Élever à une telle époque une tribune littéraire, c’est donc y susciter toutes les questions d’un intérêt général, dont l’examen, partant d’un point de vue philosophique, peut conduire à des améliorations et à des progrès.

Nous pensons toutefois que dans une carrière aussi vaste, pour tout embrasser, il faut admettre des classifications ; et nous avons voulu être méthodique pour être plus complet. Les livraisons de la Revue de Paris offriront les divisions suivantes :

1o Littérature ancienne. Un nouvel examen critique de notre ancien répertoire littéraire depuis Homère jusqu’à Marmontel, etc., etc., nous a paru devoir être d’un intérêt nouveau.
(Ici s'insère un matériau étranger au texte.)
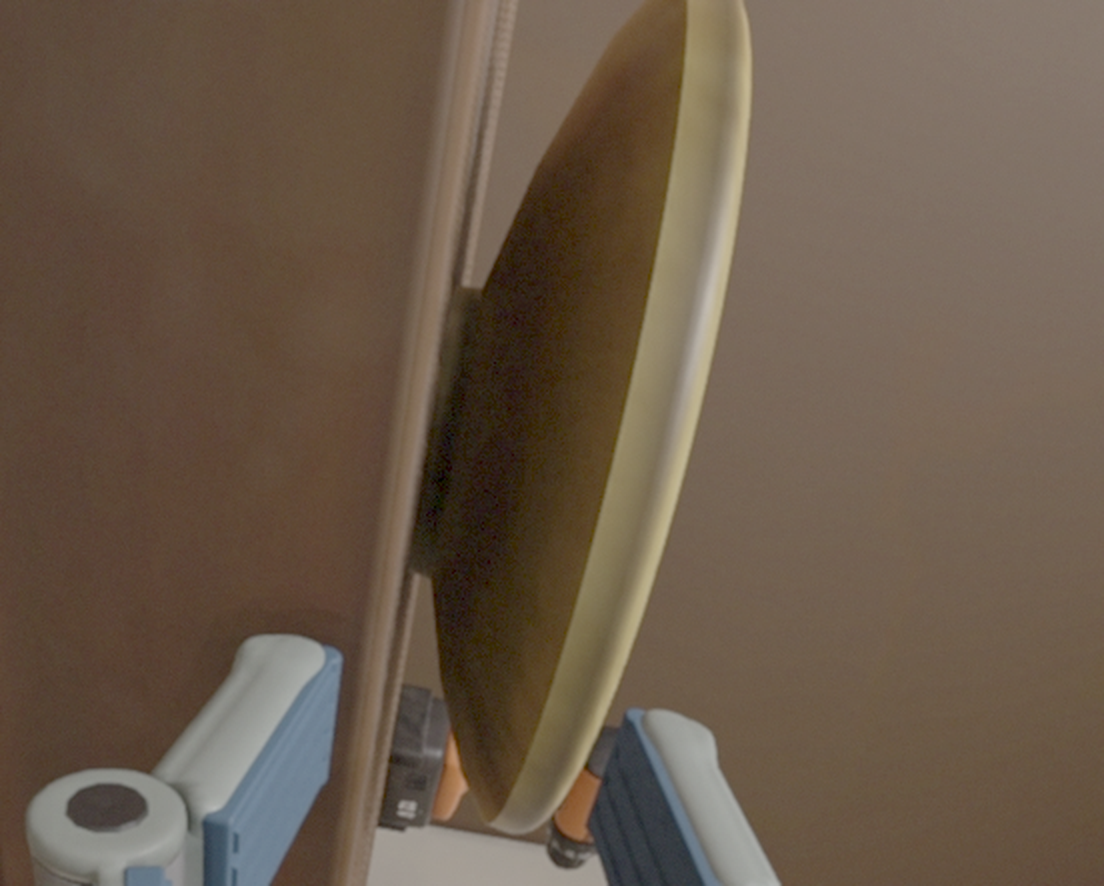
Nous avons cru utile aux progrès de l’art et à l’étude des doctrines, curieux surtout pour la controverse, d’appeler tous nos hommes de talent à juger, à travers les opinions du dix-neuvième siècle, les grands noms, les chefs-d’œuvre d’un autre âge ; et puis c’est par cette critique impartiale et désintéressée de l’antiquité, qu’on arrivera peut-être à une critique plus conséquente, plus consciencieuse de la littérature de nos jours.

2o Littérature étrangère. Ces communications faciles et récentes de toutes les littératures, cette fraternité de tous les idiomes, de toutes les langues, rare bonheur de position pour les générations nouvelles, doivent être exploitées au profit de l’esprit humain. Nous donnerons donc une table bibliographique de l’Allemagne, de la Russie, de l’Angleterre, de l’Espagne, de l’Italie ; et nos mesures sont prises pour pouvoir souvent offrir des traductions fidèles ou des résumés des publications étrangères les plus curieuses et les plus importantes.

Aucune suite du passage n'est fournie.